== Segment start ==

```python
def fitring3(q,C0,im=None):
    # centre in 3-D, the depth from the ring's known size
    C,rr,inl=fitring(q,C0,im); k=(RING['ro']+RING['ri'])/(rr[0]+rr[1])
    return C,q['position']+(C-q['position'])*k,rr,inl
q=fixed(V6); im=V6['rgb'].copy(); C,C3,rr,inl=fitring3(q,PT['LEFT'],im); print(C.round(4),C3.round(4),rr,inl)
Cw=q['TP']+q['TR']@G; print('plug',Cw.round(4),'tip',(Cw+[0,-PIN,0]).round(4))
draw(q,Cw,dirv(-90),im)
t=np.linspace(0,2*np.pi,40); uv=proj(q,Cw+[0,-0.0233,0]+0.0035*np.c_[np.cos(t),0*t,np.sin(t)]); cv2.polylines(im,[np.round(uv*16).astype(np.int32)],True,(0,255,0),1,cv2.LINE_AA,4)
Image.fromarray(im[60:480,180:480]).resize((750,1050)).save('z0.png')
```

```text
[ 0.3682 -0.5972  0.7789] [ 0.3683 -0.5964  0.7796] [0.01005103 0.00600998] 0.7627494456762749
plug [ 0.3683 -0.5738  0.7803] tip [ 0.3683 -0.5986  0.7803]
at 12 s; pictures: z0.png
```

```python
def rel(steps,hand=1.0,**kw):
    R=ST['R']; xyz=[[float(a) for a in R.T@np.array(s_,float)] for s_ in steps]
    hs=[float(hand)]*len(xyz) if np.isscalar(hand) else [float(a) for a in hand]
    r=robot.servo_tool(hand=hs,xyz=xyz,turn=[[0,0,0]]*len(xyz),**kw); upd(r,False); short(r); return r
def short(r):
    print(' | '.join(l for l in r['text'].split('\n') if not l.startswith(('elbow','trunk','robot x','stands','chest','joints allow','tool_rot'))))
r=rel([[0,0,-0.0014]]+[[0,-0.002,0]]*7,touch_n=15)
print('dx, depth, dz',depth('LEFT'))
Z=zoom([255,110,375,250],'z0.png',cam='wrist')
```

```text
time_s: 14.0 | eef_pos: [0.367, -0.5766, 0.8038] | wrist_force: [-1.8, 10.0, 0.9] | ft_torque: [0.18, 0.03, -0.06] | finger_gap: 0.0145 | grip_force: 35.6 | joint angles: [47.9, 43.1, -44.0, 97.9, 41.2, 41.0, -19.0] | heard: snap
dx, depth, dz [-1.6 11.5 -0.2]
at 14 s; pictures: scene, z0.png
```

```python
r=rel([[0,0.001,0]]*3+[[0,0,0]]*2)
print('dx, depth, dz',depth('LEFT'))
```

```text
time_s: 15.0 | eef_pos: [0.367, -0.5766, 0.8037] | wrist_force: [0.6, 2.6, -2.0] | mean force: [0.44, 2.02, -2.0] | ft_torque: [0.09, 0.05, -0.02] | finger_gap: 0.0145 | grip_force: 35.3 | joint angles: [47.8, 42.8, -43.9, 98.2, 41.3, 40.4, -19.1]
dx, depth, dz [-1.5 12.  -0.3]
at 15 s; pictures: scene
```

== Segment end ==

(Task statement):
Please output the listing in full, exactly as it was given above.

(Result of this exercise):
```python
def fitring3(q,C0,im=None):
    # centre in 3-D, the depth from the ring's known size
    C,rr,inl=fitring(q,C0,im); k=(RING['ro']+RING['ri'])/(rr[0]+rr[1])
    return C,q['position']+(C-q['position'])*k,rr,inl
q=fixed(V6); im=V6['rgb'].copy(); C,C3,rr,inl=fitring3(q,PT['LEFT'],im); print(C.round(4),C3.round(4),rr,inl)
Cw=q['TP']+q['TR']@G; print('plug',Cw.round(4),'tip',(Cw+[0,-PIN,0]).round(4))
draw(q,Cw,dirv(-90),im)
t=np.linspace(0,2*np.pi,40); uv=proj(q,Cw+[0,-0.0233,0]+0.0035*np.c_[np.cos(t),0*t,np.sin(t)]); cv2.polylines(im,[np.round(uv*16).astype(np.int32)],True,(0,255,0),1,cv2.LINE_AA,4)
Image.fromarray(im[60:480,180:480]).resize((750,1050)).save('z0.png')
```

```text
[ 0.3682 -0.5972  0.7789] [ 0.3683 -0.5964  0.7796] [0.01005103 0.00600998] 0.7627494456762749
plug [ 0.3683 -0.5738  0.7803] tip [ 0.3683 -0.5986  0.7803]
at 12 s; pictures: z0.png
```

```python
def rel(steps,hand=1.0,**kw):
    R=ST['R']; xyz=[[float(a) for a in R.T@np.array(s_,float)] for s_ in steps]
    hs=[float(hand)]*len(xyz) if np.isscalar(hand) else [float(a) for a in hand]
    r=robot.servo_tool(hand=hs,xyz=xyz,turn=[[0,0,0]]*len(xyz),**kw); upd(r,False); short(r); return r
def short(r):
    print(' | '.join(l for l in r['text'].split('\n') if not l.startswith(('elbow','trunk','robot x','stands','chest','joints allow','tool_rot'))))
r=rel([[0,0,-0.0014]]+[[0,-0.002,0]]*7,touch_n=15)
print('dx, depth, dz',depth('LEFT'))
Z=zoom([255,110,375,250],'z0.png',cam='wrist')
```

```text
time_s: 14.0 | eef_pos: [0.367, -0.5766, 0.8038] | wrist_force: [-1.8, 10.0, 0.9] | ft_torque: [0.18, 0.03, -0.06] | finger_gap: 0.0145 | grip_force: 35.6 | joint angles: [47.9, 43.1, -44.0, 97.9, 41.2, 41.0, -19.0] | heard: snap
dx, depth, dz [-1.6 11.5 -0.2]
at 14 s; pictures: scene, z0.png
```

```python
r=rel([[0,0.001,0]]*3+[[0,0,0]]*2)
print('dx, depth, dz',depth('LEFT'))
```

```text
time_s: 15.0 | eef_pos: [0.367, -0.5766, 0.8037] | wrist_force: [0.6, 2.6, -2.0] | mean force: [0.44, 2.02, -2.0] | ft_torque: [0.09, 0.05, -0.02] | finger_gap: 0.0145 | grip_force: 35.3 | joint angles: [47.8, 42.8, -43.9, 98.2, 41.3, 40.4, -19.1]
dx, depth, dz [-1.5 12.  -0.3]
at 15 s; pictures: scene
```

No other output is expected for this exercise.